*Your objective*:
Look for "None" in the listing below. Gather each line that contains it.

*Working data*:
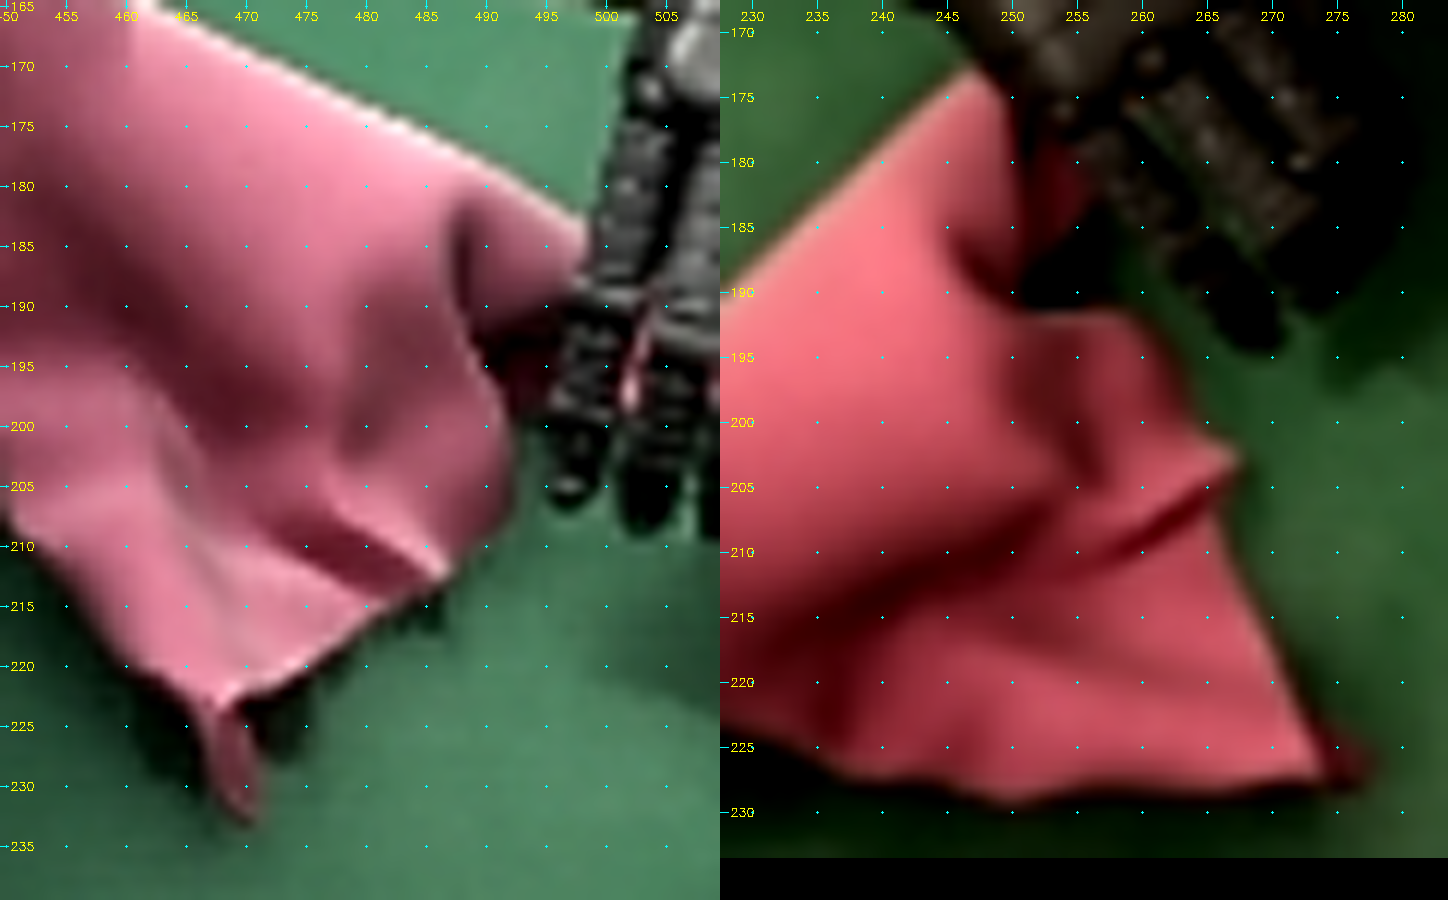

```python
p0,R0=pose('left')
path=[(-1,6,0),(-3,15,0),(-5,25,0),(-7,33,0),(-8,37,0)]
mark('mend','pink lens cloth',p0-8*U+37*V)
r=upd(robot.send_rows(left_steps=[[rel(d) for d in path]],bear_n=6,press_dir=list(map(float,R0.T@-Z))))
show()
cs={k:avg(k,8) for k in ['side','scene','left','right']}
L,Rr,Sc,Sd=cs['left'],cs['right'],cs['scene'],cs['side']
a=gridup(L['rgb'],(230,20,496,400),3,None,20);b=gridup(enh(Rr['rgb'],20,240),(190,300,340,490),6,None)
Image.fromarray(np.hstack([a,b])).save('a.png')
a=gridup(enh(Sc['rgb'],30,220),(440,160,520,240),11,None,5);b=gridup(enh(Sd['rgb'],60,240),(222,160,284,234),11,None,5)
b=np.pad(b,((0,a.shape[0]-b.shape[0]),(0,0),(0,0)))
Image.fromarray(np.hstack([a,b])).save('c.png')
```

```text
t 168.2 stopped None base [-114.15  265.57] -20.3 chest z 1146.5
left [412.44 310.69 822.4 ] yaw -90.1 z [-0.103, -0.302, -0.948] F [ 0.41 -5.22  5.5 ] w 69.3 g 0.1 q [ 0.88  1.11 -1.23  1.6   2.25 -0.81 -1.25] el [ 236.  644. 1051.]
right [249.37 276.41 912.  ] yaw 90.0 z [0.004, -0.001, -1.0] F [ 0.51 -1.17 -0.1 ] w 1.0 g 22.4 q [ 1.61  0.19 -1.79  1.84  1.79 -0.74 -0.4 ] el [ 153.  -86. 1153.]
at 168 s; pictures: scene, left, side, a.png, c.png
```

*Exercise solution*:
a=gridup(L['rgb'],(230,20,496,400),3,None,20);b=gridup(enh(Rr['rgb'],20,240),(190,300,340,490),6,None)
a=gridup(enh(Sc['rgb'],30,220),(440,160,520,240),11,None,5);b=gridup(enh(Sd['rgb'],60,240),(222,160,284,234),11,None,5)
t 168.2 stopped None base [-114.15  265.57] -20.3 chest z 1146.5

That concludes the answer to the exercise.